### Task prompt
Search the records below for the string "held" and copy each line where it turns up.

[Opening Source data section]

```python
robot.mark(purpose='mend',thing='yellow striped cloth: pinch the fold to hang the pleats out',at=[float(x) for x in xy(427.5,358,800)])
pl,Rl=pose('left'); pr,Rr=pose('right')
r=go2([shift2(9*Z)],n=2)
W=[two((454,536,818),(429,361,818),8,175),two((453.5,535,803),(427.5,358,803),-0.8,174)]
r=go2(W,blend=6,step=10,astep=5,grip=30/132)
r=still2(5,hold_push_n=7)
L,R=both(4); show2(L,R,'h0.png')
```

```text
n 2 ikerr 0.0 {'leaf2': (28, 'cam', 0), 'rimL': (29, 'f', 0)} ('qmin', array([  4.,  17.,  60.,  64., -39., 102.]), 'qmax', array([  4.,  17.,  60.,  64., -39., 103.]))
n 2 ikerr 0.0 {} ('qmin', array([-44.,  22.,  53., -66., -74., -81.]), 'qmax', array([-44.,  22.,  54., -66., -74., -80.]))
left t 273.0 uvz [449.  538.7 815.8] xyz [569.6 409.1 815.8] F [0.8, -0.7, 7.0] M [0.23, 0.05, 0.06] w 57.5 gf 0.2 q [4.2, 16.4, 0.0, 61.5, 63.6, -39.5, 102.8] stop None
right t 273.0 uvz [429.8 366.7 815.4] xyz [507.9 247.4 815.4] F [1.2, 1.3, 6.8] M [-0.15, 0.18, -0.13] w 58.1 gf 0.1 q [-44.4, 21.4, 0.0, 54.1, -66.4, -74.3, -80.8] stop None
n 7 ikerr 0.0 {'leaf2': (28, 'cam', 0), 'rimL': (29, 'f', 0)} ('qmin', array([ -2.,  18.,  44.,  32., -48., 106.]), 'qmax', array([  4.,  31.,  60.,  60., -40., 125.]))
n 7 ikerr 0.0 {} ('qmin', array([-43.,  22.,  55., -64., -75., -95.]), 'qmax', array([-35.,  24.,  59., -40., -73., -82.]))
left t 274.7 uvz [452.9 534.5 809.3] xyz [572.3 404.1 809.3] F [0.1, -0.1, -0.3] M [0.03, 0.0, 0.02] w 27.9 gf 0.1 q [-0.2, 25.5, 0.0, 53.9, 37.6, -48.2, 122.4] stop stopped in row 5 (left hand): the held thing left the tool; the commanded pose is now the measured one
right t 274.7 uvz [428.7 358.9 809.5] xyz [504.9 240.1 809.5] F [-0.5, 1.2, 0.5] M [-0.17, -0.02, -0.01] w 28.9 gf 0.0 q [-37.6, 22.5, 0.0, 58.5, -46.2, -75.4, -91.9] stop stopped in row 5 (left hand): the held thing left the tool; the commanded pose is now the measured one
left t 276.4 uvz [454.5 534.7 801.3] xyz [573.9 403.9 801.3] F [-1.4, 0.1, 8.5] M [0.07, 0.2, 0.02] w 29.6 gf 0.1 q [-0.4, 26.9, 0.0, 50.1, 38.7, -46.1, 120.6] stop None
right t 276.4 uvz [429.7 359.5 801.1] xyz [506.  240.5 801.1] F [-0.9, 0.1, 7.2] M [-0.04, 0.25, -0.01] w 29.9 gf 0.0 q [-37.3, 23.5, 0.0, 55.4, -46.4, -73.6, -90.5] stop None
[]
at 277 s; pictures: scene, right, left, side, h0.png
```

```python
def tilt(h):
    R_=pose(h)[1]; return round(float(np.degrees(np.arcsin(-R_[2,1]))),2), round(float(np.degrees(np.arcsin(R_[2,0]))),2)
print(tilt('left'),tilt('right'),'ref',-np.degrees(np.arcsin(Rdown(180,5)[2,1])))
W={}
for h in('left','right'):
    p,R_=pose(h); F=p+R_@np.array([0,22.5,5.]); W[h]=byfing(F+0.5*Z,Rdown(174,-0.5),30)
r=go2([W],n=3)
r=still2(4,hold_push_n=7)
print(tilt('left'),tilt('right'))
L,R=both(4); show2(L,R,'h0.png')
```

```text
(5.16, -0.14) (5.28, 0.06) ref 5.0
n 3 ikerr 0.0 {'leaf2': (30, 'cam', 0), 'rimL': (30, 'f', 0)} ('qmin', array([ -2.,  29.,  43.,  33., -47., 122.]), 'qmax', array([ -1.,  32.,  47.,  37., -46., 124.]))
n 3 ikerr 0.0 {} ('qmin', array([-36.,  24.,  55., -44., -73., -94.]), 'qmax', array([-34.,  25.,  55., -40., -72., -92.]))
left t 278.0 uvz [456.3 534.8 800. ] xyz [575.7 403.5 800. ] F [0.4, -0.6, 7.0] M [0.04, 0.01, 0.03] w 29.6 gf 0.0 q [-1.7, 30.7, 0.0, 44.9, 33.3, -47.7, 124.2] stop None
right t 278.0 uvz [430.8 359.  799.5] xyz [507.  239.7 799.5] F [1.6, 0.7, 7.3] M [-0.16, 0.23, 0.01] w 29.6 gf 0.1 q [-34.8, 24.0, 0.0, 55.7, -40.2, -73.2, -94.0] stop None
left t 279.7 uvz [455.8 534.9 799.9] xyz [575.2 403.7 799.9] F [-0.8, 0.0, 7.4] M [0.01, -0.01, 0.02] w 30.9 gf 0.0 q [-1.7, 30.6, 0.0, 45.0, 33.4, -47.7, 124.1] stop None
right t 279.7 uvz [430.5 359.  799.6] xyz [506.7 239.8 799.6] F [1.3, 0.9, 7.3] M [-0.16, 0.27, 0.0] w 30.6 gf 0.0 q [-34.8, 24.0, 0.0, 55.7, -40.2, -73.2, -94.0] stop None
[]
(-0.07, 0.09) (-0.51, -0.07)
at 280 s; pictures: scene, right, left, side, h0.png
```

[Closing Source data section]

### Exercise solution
left t 274.7 uvz [452.9 534.5 809.3] xyz [572.3 404.1 809.3] F [0.1, -0.1, -0.3] M [0.03, 0.0, 0.02] w 27.9 gf 0.1 q [-0.2, 25.5, 0.0, 53.9, 37.6, -48.2, 122.4] stop stopped in row 5 (left hand): the held thing left the tool; the commanded pose is now the measured one
right t 274.7 uvz [428.7 358.9 809.5] xyz [504.9 240.1 809.5] F [-0.5, 1.2, 0.5] M [-0.17, -0.02, -0.01] w 28.9 gf 0.0 q [-37.6, 22.5, 0.0, 58.5, -46.2, -75.4, -91.9] stop stopped in row 5 (left hand): the held thing left the tool; the commanded pose is now the measured one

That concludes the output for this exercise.